第149話 神殿②

 実際に足を踏み入れた神殿と呼ばれる施設は、事前に授業で習っていた通りの造りをしていた。


「御覧の通り、神殿は線対称を意識して造られた建築物です。太古の時代、顕現された天使様の偉大なる魔法によって造られてから、どれくらいの時間が経ったか詳細は不明ですが、当時から変わらず、数多くの心の清らかな者たちが、ここを聖地と崇めて来訪します。今、皆さまが見ているここが、俗に大衆広場と呼ばれている場所です。来訪者が一番最初に目にする、いわば神殿の顔のような場所です」


 白装束に身を包んだ、年若い青年神官が丁寧に説明してくれるのを聞きながら、アリアネルは気づいたことを手元のメモに書き込んでいく。


「広場を抜ければ、左右に道が分かれます。本日は、一般の来訪者にも開放されている向かって左の施設を中心に見学していただきますが、皆さまの中には、卒業後に神殿に勤める方もいらっしゃるでしょう。その方々は、研究が主目的となっている右手側が、人生の大部分の時間を過ごす施設となりますね。なるべくゆっくりと歩きますので、今日は、くれぐれもはぐれて右手側に立ち入らないよう注意してくださいね」


 青年の言葉に、アリアネルは施設全体に興味がある振りをしながらぐるりと周囲を見回す。

 卒業見込みの上級生らと、アリアネル、シグルト、マナリーアの三名。学園から付いてきた引率の教師と、案内役の若い神官の補佐を任されているらしき集団の後ろにぴったりとついて回っている年配の神官。

 さすがに、この団体行動の最中――それもこんな最序盤で、個人行動をして立ち入り禁止区域に入ろうと画策することは難しいだろう。


(まぁいいや。どこかで隙を見つけるとして、今は見学に専念しよう。一般公開されているところにも、何かのヒントがあるかもしれないんだし)


 胸中で呟きながら、改めて施設の全体像を仰ぐ。

 王国の歴史よりも長くこの地にあったという建築物だというのに、全く古びた様子がない。まるでついこの間造られたばかりだ、と言うような顔で聳え立つのは、どこもかしこも真っ白な石造りの巨大な施設だ。


(何か、建物自体にも老朽化を防ぐような魔法が掛けられてるのかな……?石造り、ってことは、地天使の魔法で作ったのかも……この辺りは、パパに聞いたら教えてくれるかな……?)


 顔を合わせることが少ないせいで、以前のように父に日々の中で生じる疑問を尋ねる機会はぐっと減ってしまった。メモの中にしっかりと、次に会ったら聞きたいことを書き込みながら、アリアネルは再び広場をぐるりと見回す。

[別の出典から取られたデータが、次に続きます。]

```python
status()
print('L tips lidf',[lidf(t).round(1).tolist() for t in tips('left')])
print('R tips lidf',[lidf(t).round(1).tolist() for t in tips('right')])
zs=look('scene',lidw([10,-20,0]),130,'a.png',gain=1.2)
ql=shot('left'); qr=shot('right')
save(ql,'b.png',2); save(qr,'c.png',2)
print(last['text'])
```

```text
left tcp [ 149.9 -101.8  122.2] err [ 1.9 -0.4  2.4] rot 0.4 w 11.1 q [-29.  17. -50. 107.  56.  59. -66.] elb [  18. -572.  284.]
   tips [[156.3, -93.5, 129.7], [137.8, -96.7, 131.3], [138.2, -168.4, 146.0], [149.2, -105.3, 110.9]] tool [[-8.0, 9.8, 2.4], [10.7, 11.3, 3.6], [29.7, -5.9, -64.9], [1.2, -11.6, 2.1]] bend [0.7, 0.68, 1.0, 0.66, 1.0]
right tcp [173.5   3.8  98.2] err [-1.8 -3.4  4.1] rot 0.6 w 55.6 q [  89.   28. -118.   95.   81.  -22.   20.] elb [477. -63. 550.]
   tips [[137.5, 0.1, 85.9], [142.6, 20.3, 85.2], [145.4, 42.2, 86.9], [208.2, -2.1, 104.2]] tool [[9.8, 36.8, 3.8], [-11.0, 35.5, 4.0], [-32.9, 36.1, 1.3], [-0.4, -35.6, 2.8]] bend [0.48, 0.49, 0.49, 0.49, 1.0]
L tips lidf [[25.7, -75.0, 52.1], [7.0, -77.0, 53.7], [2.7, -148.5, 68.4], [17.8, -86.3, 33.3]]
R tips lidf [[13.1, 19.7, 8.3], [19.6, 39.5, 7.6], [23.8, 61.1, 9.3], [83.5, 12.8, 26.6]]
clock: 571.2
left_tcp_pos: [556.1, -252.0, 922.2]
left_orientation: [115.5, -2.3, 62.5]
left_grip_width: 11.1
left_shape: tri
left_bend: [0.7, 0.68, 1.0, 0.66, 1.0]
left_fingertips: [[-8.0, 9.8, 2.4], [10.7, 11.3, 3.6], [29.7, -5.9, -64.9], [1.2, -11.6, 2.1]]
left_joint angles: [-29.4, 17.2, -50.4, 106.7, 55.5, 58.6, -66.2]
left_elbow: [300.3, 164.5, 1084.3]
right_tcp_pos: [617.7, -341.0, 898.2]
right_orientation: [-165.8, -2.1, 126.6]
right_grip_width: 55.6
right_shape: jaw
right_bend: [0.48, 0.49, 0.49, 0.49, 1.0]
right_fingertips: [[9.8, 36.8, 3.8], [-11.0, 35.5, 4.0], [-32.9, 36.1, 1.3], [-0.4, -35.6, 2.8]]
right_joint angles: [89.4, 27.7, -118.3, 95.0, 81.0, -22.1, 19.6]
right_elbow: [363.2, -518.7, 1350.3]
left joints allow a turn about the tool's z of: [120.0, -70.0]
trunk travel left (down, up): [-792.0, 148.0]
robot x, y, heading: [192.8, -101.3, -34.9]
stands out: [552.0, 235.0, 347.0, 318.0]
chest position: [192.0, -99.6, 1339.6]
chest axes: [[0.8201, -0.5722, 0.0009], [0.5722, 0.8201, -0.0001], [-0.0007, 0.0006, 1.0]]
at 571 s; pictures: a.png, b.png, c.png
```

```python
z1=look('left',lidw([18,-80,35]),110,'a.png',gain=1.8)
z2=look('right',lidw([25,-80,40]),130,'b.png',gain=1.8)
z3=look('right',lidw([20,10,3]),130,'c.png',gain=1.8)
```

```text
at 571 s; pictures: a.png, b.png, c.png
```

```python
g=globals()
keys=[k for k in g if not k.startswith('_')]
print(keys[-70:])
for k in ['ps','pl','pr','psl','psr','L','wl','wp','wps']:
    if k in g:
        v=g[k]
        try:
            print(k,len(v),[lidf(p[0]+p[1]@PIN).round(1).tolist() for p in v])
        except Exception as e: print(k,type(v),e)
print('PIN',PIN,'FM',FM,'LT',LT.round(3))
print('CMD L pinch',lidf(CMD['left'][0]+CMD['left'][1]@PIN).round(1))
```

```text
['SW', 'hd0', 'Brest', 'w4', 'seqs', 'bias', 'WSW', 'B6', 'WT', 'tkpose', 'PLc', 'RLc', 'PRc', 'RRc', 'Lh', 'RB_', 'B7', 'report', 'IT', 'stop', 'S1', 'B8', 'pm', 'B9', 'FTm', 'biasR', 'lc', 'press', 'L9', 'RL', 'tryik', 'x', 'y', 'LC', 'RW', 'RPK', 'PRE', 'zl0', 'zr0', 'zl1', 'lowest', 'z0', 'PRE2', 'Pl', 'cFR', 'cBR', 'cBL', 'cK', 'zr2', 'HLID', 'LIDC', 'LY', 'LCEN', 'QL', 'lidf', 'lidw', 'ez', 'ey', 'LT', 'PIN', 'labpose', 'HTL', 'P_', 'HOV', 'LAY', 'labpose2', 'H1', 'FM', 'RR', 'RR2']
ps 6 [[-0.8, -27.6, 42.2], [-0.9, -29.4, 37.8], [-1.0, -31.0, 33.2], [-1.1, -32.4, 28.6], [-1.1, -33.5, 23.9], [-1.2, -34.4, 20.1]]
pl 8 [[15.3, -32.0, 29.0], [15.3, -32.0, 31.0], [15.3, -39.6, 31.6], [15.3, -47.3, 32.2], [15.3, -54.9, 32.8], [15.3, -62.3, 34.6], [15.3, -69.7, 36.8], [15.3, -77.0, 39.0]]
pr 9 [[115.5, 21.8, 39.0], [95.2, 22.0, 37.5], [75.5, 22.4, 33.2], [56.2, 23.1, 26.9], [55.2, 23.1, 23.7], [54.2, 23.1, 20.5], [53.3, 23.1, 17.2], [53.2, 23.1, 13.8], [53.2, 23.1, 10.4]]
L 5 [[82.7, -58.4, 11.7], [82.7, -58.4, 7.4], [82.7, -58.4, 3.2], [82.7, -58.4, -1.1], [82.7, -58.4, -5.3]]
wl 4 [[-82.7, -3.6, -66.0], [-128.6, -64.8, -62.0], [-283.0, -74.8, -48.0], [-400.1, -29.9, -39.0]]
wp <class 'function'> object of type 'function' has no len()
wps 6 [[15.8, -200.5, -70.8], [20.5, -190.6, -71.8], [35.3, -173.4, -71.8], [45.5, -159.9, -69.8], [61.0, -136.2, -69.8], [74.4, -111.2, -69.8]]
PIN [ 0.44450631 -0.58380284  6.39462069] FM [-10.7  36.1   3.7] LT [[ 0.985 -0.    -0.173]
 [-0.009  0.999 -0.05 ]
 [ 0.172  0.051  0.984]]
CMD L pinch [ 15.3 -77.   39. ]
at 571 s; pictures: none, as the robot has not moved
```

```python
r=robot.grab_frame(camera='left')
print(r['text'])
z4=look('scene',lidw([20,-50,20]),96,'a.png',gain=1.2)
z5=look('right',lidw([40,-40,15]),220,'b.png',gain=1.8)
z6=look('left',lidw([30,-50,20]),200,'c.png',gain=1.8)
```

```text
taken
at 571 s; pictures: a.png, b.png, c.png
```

「すごい、見事な彫刻ね。見て、あの有名なアダンの代表作って書いてあるわ」


 マナリーアが、広場の中央に据えられた噴水の彫刻と足元のプレートを交互に見ながら感心したように口を開く。

 アリアネルもつられて覗き込むと、黄金のプレートには、歴史的にも著名な芸術家の名前と共に、作品名として『人類を導く正義の天使』と彫られていた。


「正天使――これが……」


 ぽつり、と口の中で呟きながら、アリアネルも改めて巨大な彫像を見上げる。

 幼いころにゼルカヴィアから読み聞かせるようにして見せてもらった天使の分厚い図鑑に載っていた絵画と、外見特徴に大きな違いはない。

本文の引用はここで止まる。